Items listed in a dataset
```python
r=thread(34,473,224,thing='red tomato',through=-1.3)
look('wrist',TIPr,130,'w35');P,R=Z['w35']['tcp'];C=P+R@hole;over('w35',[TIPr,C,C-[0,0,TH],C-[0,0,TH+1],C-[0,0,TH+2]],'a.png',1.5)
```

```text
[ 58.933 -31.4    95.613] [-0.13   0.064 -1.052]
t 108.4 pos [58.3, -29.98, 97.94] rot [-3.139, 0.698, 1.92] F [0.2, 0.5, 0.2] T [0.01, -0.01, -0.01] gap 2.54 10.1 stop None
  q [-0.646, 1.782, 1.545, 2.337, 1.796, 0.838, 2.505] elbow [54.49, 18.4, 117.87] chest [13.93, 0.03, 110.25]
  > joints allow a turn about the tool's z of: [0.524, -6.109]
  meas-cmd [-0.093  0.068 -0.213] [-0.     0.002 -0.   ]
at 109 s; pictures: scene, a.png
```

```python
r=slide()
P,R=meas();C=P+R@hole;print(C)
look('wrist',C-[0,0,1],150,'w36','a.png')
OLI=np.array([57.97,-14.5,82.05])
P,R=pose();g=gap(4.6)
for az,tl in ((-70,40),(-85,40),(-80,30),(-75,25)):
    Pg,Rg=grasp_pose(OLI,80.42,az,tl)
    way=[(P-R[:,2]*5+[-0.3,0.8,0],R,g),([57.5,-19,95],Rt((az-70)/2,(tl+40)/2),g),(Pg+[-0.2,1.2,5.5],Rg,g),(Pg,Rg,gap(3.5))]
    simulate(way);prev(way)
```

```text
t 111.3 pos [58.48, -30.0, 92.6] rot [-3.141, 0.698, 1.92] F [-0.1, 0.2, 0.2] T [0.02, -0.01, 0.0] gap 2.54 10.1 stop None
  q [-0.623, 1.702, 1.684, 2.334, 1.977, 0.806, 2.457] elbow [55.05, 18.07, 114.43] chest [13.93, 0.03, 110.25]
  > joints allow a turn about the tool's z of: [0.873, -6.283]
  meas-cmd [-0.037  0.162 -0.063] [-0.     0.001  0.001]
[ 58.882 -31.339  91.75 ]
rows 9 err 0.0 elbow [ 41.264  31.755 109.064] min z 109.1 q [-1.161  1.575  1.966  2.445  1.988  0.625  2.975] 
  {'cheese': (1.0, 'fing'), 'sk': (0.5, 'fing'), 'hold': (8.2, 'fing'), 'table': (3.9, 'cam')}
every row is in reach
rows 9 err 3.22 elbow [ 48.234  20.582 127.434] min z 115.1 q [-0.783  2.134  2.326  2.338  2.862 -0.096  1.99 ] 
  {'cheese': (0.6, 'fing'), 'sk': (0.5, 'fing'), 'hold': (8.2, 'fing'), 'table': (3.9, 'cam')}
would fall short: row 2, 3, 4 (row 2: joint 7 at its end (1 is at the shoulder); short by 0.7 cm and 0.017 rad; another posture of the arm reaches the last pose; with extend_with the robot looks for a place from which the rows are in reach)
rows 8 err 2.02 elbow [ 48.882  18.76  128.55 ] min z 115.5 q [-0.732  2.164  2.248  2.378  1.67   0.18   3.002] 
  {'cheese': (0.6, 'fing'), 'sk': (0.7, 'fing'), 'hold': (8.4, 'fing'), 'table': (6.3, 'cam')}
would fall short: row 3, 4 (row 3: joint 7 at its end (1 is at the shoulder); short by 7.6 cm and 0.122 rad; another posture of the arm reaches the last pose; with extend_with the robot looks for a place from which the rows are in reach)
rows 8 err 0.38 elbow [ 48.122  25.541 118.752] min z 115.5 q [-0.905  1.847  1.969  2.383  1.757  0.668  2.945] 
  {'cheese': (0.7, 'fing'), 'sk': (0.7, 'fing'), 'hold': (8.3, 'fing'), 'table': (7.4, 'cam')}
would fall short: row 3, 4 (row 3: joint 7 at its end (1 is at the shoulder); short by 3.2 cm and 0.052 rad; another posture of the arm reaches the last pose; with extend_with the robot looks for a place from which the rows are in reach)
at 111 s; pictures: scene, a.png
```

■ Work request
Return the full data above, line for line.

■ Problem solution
```python
r=thread(34,473,224,thing='red tomato',through=-1.3)
look('wrist',TIPr,130,'w35');P,R=Z['w35']['tcp'];C=P+R@hole;over('w35',[TIPr,C,C-[0,0,TH],C-[0,0,TH+1],C-[0,0,TH+2]],'a.png',1.5)
```

```text
[ 58.933 -31.4    95.613] [-0.13   0.064 -1.052]
t 108.4 pos [58.3, -29.98, 97.94] rot [-3.139, 0.698, 1.92] F [0.2, 0.5, 0.2] T [0.01, -0.01, -0.01] gap 2.54 10.1 stop None
  q [-0.646, 1.782, 1.545, 2.337, 1.796, 0.838, 2.505] elbow [54.49, 18.4, 117.87] chest [13.93, 0.03, 110.25]
  > joints allow a turn about the tool's z of: [0.524, -6.109]
  meas-cmd [-0.093  0.068 -0.213] [-0.     0.002 -0.   ]
at 109 s; pictures: scene, a.png
```

```python
r=slide()
P,R=meas();C=P+R@hole;print(C)
look('wrist',C-[0,0,1],150,'w36','a.png')
OLI=np.array([57.97,-14.5,82.05])
P,R=pose();g=gap(4.6)
for az,tl in ((-70,40),(-85,40),(-80,30),(-75,25)):
    Pg,Rg=grasp_pose(OLI,80.42,az,tl)
    way=[(P-R[:,2]*5+[-0.3,0.8,0],R,g),([57.5,-19,95],Rt((az-70)/2,(tl+40)/2),g),(Pg+[-0.2,1.2,5.5],Rg,g),(Pg,Rg,gap(3.5))]
    simulate(way);prev(way)
```

```text
t 111.3 pos [58.48, -30.0, 92.6] rot [-3.141, 0.698, 1.92] F [-0.1, 0.2, 0.2] T [0.02, -0.01, 0.0] gap 2.54 10.1 stop None
  q [-0.623, 1.702, 1.684, 2.334, 1.977, 0.806, 2.457] elbow [55.05, 18.07, 114.43] chest [13.93, 0.03, 110.25]
  > joints allow a turn about the tool's z of: [0.873, -6.283]
  meas-cmd [-0.037  0.162 -0.063] [-0.     0.001  0.001]
[ 58.882 -31.339  91.75 ]
rows 9 err 0.0 elbow [ 41.264  31.755 109.064] min z 109.1 q [-1.161  1.575  1.966  2.445  1.988  0.625  2.975] 
  {'cheese': (1.0, 'fing'), 'sk': (0.5, 'fing'), 'hold': (8.2, 'fing'), 'table': (3.9, 'cam')}
every row is in reach
rows 9 err 3.22 elbow [ 48.234  20.582 127.434] min z 115.1 q [-0.783  2.134  2.326  2.338  2.862 -0.096  1.99 ] 
  {'cheese': (0.6, 'fing'), 'sk': (0.5, 'fing'), 'hold': (8.2, 'fing'), 'table': (3.9, 'cam')}
would fall short: row 2, 3, 4 (row 2: joint 7 at its end (1 is at the shoulder); short by 0.7 cm and 0.017 rad; another posture of the arm reaches the last pose; with extend_with the robot looks for a place from which the rows are in reach)
rows 8 err 2.02 elbow [ 48.882  18.76  128.55 ] min z 115.5 q [-0.732  2.164  2.248  2.378  1.67   0.18   3.002] 
  {'cheese': (0.6, 'fing'), 'sk': (0.7, 'fing'), 'hold': (8.4, 'fing'), 'table': (6.3, 'cam')}
would fall short: row 3, 4 (row 3: joint 7 at its end (1 is at the shoulder); short by 7.6 cm and 0.122 rad; another posture of the arm reaches the last pose; with extend_with the robot looks for a place from which the rows are in reach)
rows 8 err 0.38 elbow [ 48.122  25.541 118.752] min z 115.5 q [-0.905  1.847  1.969  2.383  1.757  0.668  2.945] 
  {'cheese': (0.7, 'fing'), 'sk': (0.7, 'fing'), 'hold': (8.3, 'fing'), 'table': (7.4, 'cam')}
would fall short: row 3, 4 (row 3: joint 7 at its end (1 is at the shoulder); short by 3.2 cm and 0.052 rad; another posture of the arm reaches the last pose; with extend_with the robot looks for a place from which the rows are in reach)
at 111 s; pictures: scene, a.png
```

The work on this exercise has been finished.